Cutting-Edge Advances in Image Information Processing

Image information processing relates to a set of techniques with a diverse range of applications that have been developed over the last 30 years. They deal with the analysis, manipulation, and understanding of images and have many applications in a growing number of domains, such as medical imaging, industrial applications, security and surveillance solutions, social media and e-commerce applications, etc.

The field of image information processing has grown significantly in recent decades due to several factors, such as the availability of large volumes of data, the increase in computational power, the increasing adoption of cloud-based services and platforms, and the recent advances in artificial intelligence, machine learning, and deep learning technologies. These factors have enabled the establishment of more powerful and efficient image processing algorithms and models. The image information processing market is expected to grow substantially in the next few years.

This Special Issue showcases the latest advances in image information processing techniques and their contributions to a wide range of fields. It allows interested readers to foresee the future trends and challenges of the field and practice. This Special Issue features five articles that address object detection and tracking, feature extraction and classification, semantic segmentation, stereo matching, and image reconstruction in the fields of medical imaging, 3D image reconstruction, space surveillance, etc.

Cone Beam Computed Tomography (CBCT) is a technique that uses X-rays to create three-dimensional images of the prostate and surrounding tissues. CBCT Radiomics is a field of study that uses CBCT images to extract quantitative features that describe the characteristics of prostate cancer. These features can be used to classify, predict, and evaluate the prognosis and treatment response of prostate cancer patients [1]. Mendes et al. [1] showed that CBCT Radiomics features could distinguish between favorable and unfavorable prognosis groups with an area under the receiver operating characteristic curve (AUROC) of 0.791. CBCT Radiomics for prostate cancer is an emerging and promising field in medical imaging.

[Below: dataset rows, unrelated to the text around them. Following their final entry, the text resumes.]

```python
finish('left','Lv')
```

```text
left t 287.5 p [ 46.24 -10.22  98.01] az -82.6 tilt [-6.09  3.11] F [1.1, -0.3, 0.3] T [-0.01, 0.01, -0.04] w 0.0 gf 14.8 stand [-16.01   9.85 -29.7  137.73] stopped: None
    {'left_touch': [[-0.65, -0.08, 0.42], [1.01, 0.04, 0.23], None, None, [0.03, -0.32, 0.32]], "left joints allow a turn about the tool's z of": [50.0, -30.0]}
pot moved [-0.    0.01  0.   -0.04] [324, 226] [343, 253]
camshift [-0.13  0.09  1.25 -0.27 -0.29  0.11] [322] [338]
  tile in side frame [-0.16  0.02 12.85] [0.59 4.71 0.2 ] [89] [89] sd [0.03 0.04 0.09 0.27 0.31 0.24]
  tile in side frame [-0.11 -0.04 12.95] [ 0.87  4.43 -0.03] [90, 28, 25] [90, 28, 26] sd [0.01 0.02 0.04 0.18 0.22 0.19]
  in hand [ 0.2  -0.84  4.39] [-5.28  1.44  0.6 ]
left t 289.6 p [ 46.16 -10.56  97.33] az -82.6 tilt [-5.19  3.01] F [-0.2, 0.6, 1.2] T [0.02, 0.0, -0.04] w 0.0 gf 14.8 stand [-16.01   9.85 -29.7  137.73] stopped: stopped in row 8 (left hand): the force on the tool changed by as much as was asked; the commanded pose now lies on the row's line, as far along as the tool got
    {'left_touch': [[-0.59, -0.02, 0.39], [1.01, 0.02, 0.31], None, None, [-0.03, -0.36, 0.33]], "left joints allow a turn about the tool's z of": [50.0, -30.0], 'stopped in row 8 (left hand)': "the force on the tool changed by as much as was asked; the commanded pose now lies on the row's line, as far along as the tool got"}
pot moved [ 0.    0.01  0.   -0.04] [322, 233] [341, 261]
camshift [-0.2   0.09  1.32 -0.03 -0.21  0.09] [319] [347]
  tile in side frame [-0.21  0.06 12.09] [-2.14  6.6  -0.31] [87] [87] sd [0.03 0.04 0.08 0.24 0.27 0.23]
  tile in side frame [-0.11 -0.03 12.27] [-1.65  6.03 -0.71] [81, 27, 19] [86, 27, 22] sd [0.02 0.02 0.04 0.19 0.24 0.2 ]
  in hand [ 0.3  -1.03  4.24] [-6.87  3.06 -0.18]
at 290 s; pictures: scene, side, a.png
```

Zhu et al. [2] proposed a novel algorithm for stereo matching that can achieve similar or better performance than existing state-of-the-art methods while being faster and simpler. Stereo matching is a technique used to estimate the depth of a scene from two images taken from different viewpoints by finding corresponding pixels in the two images. This is commonly carried out by constructing a cost volume that is aggregated, which is a crucial step that smooths the cost values to reduce noise and preserve edges. The proposed algorithm is a simplified and efficient aggregation that does not depend on the texture or content of the images.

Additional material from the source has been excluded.